‘A big deal’


Florida braces for Hurricane Dorian

Associated Press

MIAMI

Florida residents picked the shelves clean of bottled water and lined up at gas stations Thursday as an increasingly menacing-looking Hurricane Dorian threatened to broadside the state over Labor Day weekend.

Leaving lighter-than-expected damage in its wake in Puerto Rico and the Virgin Islands, the second hurricane of the 2019 season swirled toward the U.S., with forecasters warning it will draw energy from the warm, open waters as it closes in.

The National Hurricane Center said the Category 1 storm is expected to strengthen into a potentially catastrophic Category 4 with winds of 130 mph and slam into the U.S. on Monday somewhere between the Florida Keys and southern Georgia – a 500-mile stretch that reflected the high degree of uncertainty this far out.
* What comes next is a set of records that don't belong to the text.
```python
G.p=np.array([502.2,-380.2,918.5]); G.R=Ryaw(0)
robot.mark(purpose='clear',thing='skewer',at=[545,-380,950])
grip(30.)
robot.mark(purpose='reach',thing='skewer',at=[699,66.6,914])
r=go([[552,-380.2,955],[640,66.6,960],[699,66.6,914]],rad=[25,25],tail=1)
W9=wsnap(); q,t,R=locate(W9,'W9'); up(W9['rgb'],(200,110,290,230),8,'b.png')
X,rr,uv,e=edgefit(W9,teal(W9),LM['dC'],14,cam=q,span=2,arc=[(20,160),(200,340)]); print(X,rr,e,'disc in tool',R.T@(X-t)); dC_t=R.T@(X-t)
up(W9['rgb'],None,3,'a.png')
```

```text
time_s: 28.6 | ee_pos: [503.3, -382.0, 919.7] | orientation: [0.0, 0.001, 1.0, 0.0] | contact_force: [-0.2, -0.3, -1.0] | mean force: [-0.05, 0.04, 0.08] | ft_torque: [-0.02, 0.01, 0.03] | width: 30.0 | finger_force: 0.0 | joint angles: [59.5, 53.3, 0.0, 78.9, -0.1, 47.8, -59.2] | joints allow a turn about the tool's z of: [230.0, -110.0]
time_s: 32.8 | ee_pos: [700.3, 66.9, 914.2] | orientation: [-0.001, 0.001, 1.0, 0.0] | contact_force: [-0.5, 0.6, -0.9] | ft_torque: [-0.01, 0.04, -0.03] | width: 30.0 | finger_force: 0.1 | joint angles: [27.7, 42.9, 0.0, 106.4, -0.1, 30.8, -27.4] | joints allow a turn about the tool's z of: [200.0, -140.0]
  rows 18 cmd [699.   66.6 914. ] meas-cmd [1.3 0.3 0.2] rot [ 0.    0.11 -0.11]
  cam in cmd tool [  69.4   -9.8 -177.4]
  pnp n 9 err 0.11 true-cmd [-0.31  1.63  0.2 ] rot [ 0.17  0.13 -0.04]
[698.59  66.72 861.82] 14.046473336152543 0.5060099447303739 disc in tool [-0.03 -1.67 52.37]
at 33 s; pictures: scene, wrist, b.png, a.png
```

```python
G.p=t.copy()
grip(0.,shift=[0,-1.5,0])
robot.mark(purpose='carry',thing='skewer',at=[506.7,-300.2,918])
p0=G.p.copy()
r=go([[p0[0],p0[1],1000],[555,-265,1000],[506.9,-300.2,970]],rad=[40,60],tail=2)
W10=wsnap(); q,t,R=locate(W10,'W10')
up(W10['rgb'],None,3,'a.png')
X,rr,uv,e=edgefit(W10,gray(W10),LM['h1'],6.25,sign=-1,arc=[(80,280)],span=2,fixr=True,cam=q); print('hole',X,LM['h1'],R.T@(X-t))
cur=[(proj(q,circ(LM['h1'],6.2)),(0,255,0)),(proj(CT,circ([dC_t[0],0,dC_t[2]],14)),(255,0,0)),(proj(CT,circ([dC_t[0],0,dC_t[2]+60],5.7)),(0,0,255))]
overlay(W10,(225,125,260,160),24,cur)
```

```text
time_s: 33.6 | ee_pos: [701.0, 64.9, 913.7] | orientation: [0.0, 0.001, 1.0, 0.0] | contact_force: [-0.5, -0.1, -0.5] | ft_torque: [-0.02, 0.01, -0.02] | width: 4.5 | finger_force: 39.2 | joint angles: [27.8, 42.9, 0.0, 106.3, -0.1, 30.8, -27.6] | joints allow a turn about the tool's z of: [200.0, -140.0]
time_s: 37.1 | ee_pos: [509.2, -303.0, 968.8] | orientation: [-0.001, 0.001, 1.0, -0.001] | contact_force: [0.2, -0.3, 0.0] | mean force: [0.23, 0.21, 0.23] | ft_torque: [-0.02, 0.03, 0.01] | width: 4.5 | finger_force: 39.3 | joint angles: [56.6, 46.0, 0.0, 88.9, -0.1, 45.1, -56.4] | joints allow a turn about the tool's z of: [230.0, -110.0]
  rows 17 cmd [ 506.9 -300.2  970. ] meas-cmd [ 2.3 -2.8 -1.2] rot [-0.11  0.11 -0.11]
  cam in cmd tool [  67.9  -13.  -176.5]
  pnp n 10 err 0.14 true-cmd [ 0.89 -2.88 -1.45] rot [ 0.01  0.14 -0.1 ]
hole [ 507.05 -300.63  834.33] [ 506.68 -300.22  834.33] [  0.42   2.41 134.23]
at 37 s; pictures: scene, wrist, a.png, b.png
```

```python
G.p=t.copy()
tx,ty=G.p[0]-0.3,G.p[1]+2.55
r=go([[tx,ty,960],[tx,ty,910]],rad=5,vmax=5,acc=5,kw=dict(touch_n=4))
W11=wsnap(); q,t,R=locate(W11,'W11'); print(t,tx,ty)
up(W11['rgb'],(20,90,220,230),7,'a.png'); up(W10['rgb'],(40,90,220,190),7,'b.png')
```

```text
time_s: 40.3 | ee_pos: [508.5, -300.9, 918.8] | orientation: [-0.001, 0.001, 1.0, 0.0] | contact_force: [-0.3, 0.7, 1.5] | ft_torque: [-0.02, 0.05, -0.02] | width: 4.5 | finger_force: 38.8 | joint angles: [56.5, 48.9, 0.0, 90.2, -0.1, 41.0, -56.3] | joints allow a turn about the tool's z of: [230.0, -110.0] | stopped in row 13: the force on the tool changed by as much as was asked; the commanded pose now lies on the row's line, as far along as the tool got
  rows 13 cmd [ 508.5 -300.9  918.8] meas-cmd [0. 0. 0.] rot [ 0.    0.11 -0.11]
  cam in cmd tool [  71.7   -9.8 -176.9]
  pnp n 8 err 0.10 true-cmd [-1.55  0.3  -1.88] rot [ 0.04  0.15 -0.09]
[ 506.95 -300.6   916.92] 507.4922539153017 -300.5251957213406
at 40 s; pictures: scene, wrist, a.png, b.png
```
“If it makes landfall as a Category 3 or 4 hurricane, that’s a big deal,” said University of Miami hurricane researcher Brian McNoldy.

“A lot of people are going to be affected. A lot of insurance claims.”

President Donald Trump canceled his weekend trip to Poland and warned Florida residents to be prepared.

“All indications are it’s going to hit very hard and it’s going to be very big,” Trump said in a video he tweeted Thursday evening, comparing Dorian to Hurricane Andrew, which devastated South Florida in 1992.

With the storm’s track still unclear, no immediate mass evacuations were ordered.

Along Florida’s east coast, local governments began distributing sandbags, shoppers rushed to stock up on food, plywood and other emergency supplies at supermarkets and hardware stores, and motorists topped off their tanks and filled gasoline cans. Some fuel shortages were reported in the Cape Canaveral area.

As of Thursday evening, Dorian was centered about 330 miles east of the Bahamas, its winds blowing at 85 mph as it moved northwest at 13 mph.

It is expected to pick up steam as it pushes out into warm waters with favorable winds, the University of Miami’s McNoldy said, adding: “Starting tomorrow, it really has no obstacles left in its way.”

The National Hurricane Center’s projected track had the storm blowing ashore midway along the Florida peninsula, southeast of Orlando and well north of Miami or Fort Lauderdale. But because of the difficulty of predicting its course this far ahead, the “cone of uncertainty” covered nearly the entire state.

Forecasters said coastal areas of the Southeast could get 5 to 10 inches of rain, with 15 inches in some places, triggering life-threatening flash floods.

Also imperiled were the Bahamas, with Dorian’s expected track running just to the north of Great Abaco and Grand Bahama islands.